When he was the ADBP chief, he oversaw the completion of a new multi-story building of the bank in Islamabad’s Aabpara sector. Such high-profile buildings are usually inaugurated by the president or the prime minister depending on who is more authoritative and assertive. Going out of his way, Masood ordered that the new building would be inaugurated neither by the President nor by the Prime Minister but by whosoever was bank’s senior most peon.

His close lieutenants at the ADBP tried to get the strange decision reversed by telling him that the prime minister in those days was very vindictive and the first thing he would do in such an event was to order his prompt dismissal. Concealed threats of dismissal, however, failed to unnerve the brave son of Aligarh and, for the first time in Islamabad’s arrogant history, the most graceful of the federal capital’s buildings was actually inaugurated by a shy, ageing, semi-literate class IV employee of the bank.

Works

A literary work in history and philosophy of the creation of Pakistan and an all encompassing book on the touchstone of humans and humane.
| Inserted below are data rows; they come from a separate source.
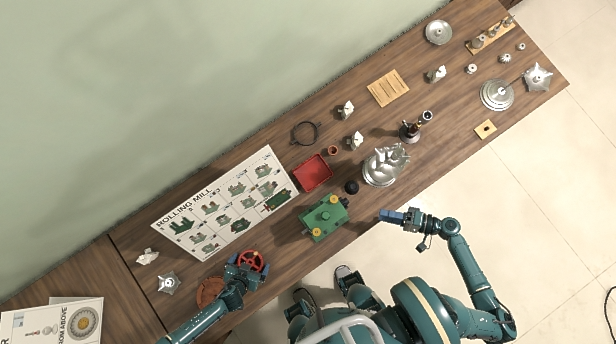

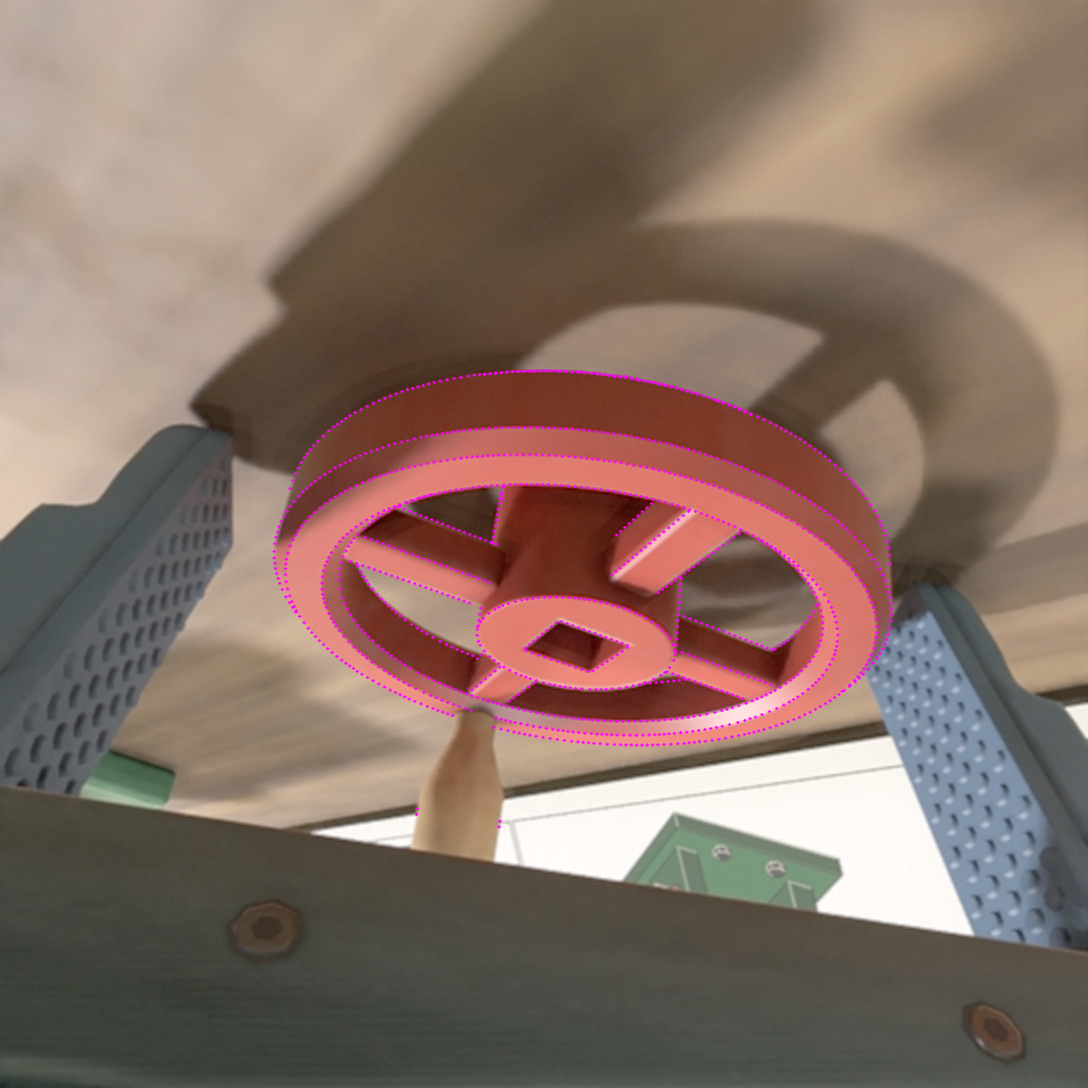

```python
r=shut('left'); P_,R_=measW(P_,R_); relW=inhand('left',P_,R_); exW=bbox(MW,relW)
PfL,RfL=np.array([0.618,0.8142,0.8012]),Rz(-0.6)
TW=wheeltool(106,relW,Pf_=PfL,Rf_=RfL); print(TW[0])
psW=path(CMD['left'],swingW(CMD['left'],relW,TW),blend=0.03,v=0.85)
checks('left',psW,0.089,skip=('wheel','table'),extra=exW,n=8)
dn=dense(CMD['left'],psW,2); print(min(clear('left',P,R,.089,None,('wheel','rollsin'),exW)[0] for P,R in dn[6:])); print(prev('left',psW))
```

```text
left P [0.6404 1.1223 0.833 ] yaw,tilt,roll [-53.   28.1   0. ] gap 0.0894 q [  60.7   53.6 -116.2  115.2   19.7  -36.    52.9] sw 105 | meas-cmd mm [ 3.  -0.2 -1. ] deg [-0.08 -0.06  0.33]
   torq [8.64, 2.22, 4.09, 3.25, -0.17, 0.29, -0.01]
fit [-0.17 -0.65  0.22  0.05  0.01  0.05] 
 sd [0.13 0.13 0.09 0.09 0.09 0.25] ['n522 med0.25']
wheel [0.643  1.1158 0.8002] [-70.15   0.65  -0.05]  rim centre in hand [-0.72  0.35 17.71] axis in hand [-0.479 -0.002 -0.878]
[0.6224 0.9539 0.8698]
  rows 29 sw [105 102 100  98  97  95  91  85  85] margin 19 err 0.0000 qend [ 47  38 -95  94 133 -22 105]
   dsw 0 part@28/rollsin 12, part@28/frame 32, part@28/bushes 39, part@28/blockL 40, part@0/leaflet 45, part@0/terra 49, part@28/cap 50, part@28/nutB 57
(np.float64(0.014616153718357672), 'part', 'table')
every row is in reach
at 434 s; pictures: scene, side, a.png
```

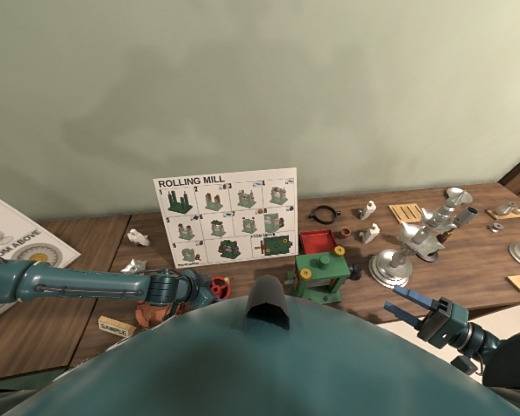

Mukhtar Masood, brings into this text, his close observation of the years of upheavl preceding the division of India and the end of Victorian rule. The books details the events, forces, people, and ideas that lead to the creation of the first purely ideological state of the planet.

A travelogue written in an exclusive manner. in Urdu.

Eye-witness story of Iranian revolution. When Mukhtar Masood was in Tehran as the Chairman RCD.